Я подошел к графине и тронул ее за плечи. Она вздрогнула и, не оборачиваясь, произнесла:
«Я знаю, что вы мне хотите сказать. Мне очень трудно расставаться с вами, Христофоро!»
Под окном заклубился удушливый дым, и горячий ветер донес дикий вопль толпы. Графиня сделала шаг назад. Я быстро подошел к большому шкафу из черного дерева, открыл его ключом и потянул за ручку тяжелую створку. Здесь, среди бумаг письмоводителя канцелярии, отчетов попечительного комитета о бюджете и налогах, стоял небольшой сундучок, обитый медными уголками и обшитый металлическими лентами по периметру и диагонали.
«Графиня, – волнуясь, произнес я. – Это казна Солдайи. Это большое богатство, которое может попасть в руки неприятеля. Я не хочу перед вами лукавить. Солдайя очень скоро будет захвачена турками. Власти Генуи на этой земле пришел конец. Это горькая правда, но мне легче произнести ее, чем солгать вам, потому что чистота моих чувств сравнима разве что с этими брильянтами. Не могу допустить, чтобы они попали в руки турков. Прошу вас, умоляю, ради нашей любви – сохраните это как символ вечного огня наших сердец».
Графиня закрыла глаза, и наши губы слились в последнем поцелуе. Чувствовала ли она, что мы больше никогда не свидимся, что последним бастионом для меня и тысячи горожан станет церковь, где мы запремся и которая станет нашей братской могилой?
Графиня накинула темную вуаль и, покрыв сундучок голубым шифоном, пошла вниз. Через каминный зал мы вышли во внутренний дворик замка. Горячий дымный воздух разъедал глаза. Графиня прижала к губам платок.

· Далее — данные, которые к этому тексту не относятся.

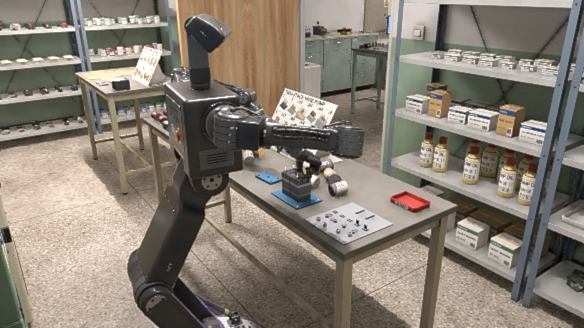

Я взял ее под локоть и повел в темную пристройку, которую караулил стражник.
«Иди со мной, – сказал я ему. – Здесь больше некого охранять».
Крепостное поле, погруженное в сумрак, напоминало завершающую сцену грандиозной мистерии. В красном свете огня блестели шлемы солдат и ополченцев. Ужасные крики женщин и детей, до смерти напуганных начавшимся штурмом турок, неразберихой и паникой, сливались в единый, непрекращающийся визг. Обезумевший наездник хлестал плеткой коня и кричал, чтобы ему дали дорогу. Казармы с сорванными с петель дверями зияли черными проемами, отчего напоминали огромных кашалотов, разинувших ненасытные пасти.

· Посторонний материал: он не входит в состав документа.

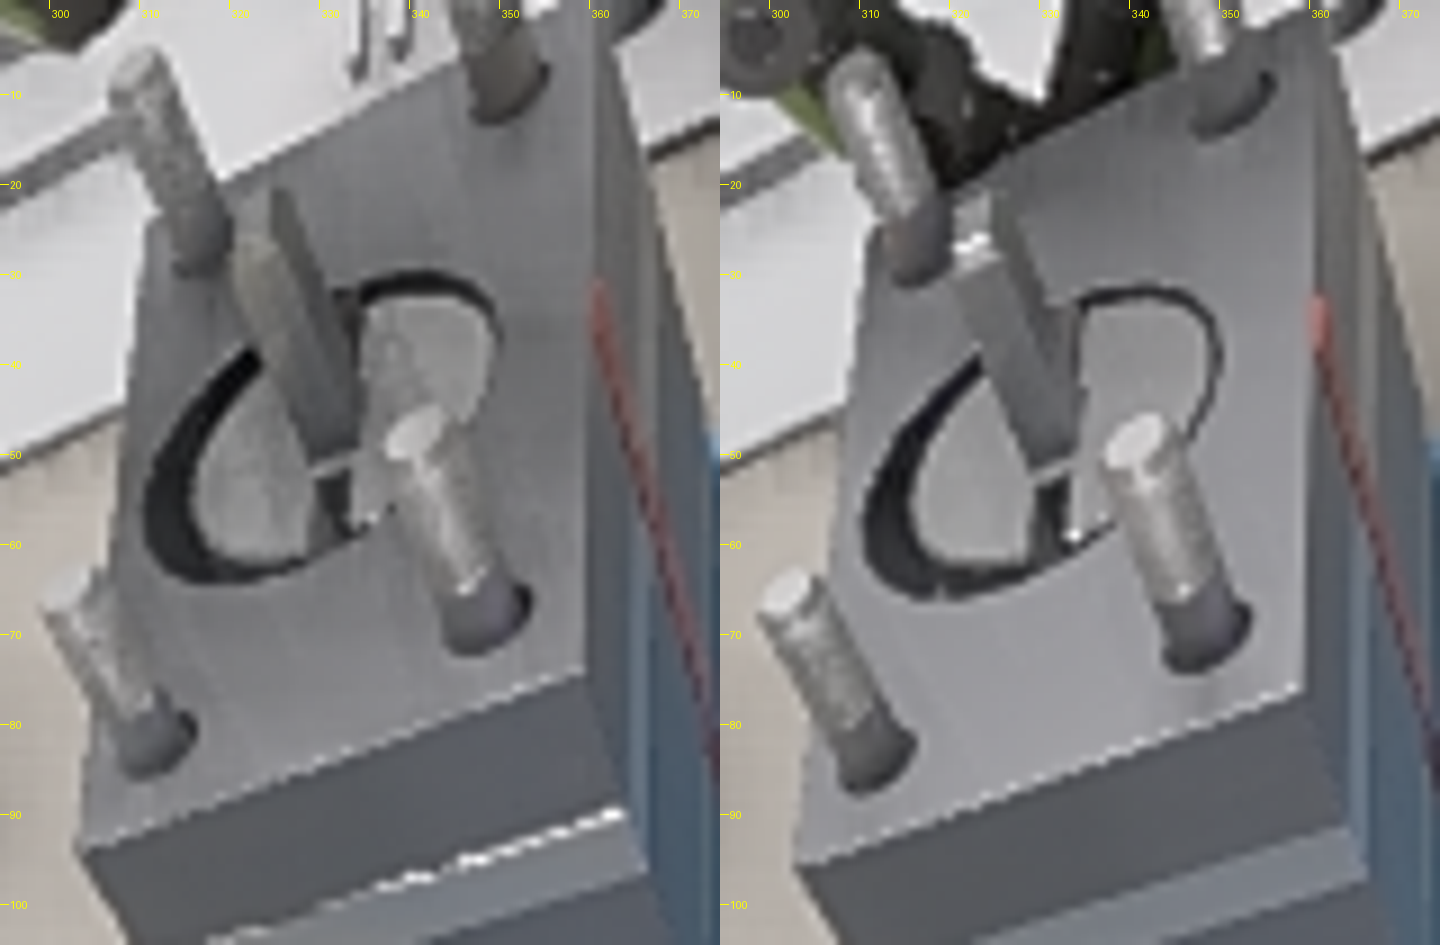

«Бегите в церковь! – кричал я женщинам, которые пытались схватить и унести детей и домашние пожитки. – Все в церковь! К богу! Просите у него защиты!»
У башен Тоселло и ди Пагано, сдавливающих главные ворота крепости, толпились люди с факелами. Неистово ржали кони, пыль, смешиваясь с дымом, столбом поднималась в ночное небо.

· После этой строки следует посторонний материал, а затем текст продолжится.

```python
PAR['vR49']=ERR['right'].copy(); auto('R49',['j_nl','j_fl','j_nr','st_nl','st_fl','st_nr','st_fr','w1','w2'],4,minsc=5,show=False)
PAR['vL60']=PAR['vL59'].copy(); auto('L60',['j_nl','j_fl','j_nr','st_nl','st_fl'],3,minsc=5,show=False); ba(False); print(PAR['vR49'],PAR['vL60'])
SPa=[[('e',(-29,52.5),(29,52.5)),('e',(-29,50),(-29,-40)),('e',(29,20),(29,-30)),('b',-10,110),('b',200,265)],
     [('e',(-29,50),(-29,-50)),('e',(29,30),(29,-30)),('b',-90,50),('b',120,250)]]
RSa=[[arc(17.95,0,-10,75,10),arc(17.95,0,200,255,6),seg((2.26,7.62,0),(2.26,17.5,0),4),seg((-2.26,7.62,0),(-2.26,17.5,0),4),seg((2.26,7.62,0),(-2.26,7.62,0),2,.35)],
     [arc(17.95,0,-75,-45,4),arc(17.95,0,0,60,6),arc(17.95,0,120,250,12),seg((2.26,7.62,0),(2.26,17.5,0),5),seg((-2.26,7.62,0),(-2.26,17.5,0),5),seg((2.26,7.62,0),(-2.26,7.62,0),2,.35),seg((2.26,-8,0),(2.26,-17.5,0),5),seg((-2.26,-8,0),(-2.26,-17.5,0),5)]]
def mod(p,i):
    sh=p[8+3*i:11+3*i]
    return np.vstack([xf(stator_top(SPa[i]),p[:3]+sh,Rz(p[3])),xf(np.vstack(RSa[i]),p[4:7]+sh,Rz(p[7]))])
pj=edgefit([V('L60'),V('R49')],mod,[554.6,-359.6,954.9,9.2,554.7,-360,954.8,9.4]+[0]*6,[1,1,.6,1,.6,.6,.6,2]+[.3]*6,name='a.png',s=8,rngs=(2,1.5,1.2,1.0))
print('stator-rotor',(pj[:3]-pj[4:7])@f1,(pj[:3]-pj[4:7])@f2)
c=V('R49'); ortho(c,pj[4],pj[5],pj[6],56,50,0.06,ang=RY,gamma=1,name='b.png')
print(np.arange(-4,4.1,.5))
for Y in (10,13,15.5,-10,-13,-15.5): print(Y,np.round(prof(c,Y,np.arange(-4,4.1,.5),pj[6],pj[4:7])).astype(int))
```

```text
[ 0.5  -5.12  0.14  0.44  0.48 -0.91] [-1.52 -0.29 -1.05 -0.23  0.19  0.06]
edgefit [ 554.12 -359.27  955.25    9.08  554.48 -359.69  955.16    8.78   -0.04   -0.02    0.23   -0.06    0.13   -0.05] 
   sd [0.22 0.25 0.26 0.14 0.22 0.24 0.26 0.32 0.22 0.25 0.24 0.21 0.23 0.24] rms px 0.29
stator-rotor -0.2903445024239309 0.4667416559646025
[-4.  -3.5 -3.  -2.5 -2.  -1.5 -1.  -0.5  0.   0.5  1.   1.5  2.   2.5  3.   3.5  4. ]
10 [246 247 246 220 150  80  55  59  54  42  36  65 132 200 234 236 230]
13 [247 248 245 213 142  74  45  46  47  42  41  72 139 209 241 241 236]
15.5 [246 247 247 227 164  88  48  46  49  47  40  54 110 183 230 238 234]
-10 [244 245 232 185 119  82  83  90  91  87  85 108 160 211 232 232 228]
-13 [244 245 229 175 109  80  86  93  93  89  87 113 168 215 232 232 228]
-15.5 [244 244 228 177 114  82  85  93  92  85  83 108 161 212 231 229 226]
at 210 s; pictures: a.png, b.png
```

«Дорогу, проклятые! – закричал я, хватаясь за рукоять меча. – Дорогу консулу Солдайи!»
Стражник воинственно выставил вперед копье и древком расталкивал людей. Базарные ворота были слегка приоткрыты, и на одной из створок болтался труп привратника.
«Здесь консул! Консул!» – разнеслось по толпе, и передо мной расступились солдаты, живым щитом закрывавшие выход.
«Оставь оружие, – громко приказал я своему стражнику, – и выведи испанскую графиню Аргуэльо из крепости!»
Стражник скинул с себя сбрую, отдал солдатам копье и последовал вслед за графиней, быстро вышедшей наружу. Несколько мгновений я ждал, что она обернется, чтобы в последний раз взглянуть на меня, но графиня, прикрытая темной шалью, не остановилась, не замедлила шаг, и черная толпа турок, поверх которой, словно свечи перед иконой, полыхали факелы, поглотила ее…
Бог смилостивился надо мной, и я погиб, так и не узнав, что три недели спустя графиню жестоко казнят разбойники, хотя в ее сундучке золота было несоизмеримо больше, чем от нее требовали. Она выполнила мою волю – руки врагов не прикоснулись к символу нашей любви.